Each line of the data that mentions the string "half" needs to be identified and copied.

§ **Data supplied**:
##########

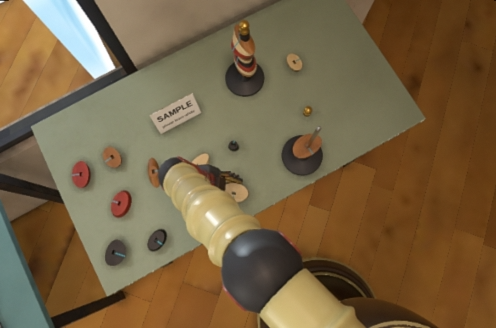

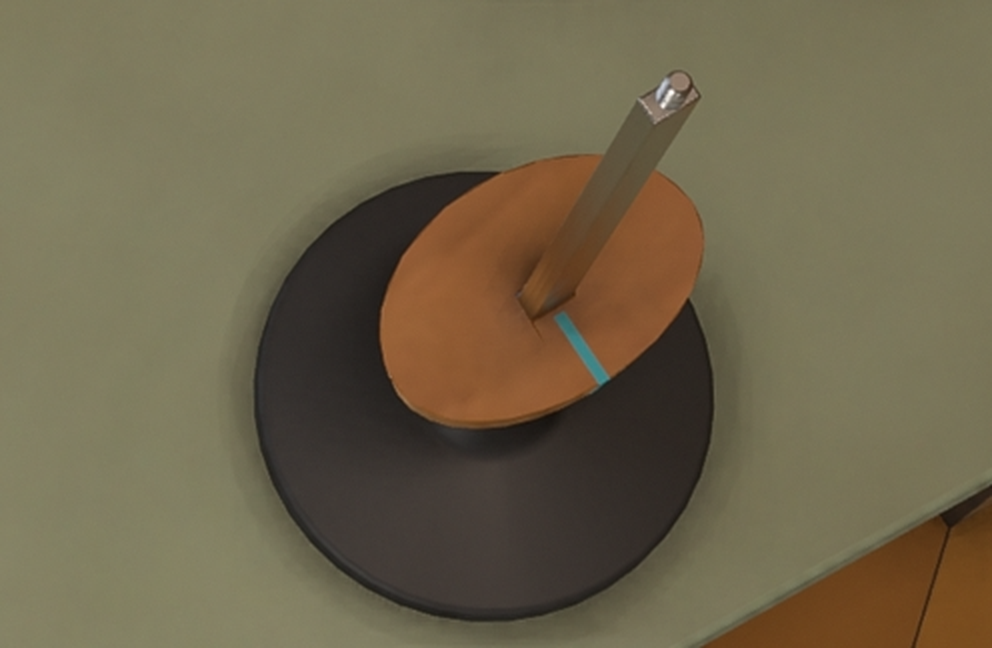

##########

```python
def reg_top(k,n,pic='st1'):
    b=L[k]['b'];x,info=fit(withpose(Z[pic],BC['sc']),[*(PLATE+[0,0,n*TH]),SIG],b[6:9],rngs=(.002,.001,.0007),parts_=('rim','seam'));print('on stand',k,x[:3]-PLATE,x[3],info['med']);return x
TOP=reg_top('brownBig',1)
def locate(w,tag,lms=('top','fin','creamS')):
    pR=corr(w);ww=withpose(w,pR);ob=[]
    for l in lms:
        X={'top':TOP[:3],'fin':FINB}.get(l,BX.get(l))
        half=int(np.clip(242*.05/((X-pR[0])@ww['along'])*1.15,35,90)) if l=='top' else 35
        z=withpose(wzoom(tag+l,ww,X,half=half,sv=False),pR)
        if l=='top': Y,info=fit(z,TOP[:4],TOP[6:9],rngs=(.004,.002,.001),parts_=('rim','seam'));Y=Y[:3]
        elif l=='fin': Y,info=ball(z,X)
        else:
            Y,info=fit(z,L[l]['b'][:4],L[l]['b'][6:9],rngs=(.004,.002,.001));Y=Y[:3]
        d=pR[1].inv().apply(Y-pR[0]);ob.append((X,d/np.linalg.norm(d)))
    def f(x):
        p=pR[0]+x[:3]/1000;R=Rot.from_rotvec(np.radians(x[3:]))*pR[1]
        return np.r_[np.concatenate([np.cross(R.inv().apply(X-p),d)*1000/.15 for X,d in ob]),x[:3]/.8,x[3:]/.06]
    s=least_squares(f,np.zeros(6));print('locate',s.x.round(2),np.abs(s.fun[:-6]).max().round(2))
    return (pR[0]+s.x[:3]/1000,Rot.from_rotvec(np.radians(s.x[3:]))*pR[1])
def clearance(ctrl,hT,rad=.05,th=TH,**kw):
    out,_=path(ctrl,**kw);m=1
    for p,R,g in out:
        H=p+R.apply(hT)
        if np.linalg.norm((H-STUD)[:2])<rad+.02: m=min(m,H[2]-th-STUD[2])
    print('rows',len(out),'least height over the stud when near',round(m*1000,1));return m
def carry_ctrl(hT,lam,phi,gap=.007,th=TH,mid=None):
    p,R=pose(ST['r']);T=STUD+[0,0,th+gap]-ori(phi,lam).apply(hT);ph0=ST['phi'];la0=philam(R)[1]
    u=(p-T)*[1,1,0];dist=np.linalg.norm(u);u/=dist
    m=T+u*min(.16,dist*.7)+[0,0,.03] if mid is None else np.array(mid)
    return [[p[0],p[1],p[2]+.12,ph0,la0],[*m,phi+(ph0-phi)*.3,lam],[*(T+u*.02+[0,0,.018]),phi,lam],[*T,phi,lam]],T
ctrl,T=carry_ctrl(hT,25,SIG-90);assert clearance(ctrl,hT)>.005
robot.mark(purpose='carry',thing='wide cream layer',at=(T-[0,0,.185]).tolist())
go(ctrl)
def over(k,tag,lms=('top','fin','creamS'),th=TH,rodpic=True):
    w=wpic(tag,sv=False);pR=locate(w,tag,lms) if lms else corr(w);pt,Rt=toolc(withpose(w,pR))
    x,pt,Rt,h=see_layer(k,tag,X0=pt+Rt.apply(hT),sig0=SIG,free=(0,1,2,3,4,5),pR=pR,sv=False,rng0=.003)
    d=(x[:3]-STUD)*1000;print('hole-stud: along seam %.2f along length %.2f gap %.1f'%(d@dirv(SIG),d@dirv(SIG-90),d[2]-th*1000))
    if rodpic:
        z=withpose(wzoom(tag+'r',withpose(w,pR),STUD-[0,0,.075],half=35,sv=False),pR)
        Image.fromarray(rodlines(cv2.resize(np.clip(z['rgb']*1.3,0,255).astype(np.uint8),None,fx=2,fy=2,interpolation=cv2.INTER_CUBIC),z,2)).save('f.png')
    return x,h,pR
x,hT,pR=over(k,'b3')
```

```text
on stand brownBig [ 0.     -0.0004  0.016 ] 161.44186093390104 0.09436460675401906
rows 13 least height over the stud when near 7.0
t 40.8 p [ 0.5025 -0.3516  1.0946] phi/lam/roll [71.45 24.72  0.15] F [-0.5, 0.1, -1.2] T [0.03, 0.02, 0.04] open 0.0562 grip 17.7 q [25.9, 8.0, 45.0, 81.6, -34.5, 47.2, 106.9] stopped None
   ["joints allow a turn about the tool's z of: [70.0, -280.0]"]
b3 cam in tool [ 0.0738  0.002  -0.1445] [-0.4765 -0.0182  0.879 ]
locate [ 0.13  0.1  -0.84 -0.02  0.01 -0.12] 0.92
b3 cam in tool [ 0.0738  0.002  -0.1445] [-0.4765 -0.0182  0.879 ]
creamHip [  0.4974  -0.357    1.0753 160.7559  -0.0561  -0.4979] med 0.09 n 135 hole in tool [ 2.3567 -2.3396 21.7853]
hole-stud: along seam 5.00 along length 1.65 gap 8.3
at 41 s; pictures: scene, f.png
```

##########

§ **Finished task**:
        half=int(np.clip(242*.05/((X-pR[0])@ww['along'])*1.15,35,90)) if l=='top' else 35
        z=withpose(wzoom(tag+l,ww,X,half=half,sv=False),pR)
        z=withpose(wzoom(tag+'r',withpose(w,pR),STUD-[0,0,.075],half=35,sv=False),pR)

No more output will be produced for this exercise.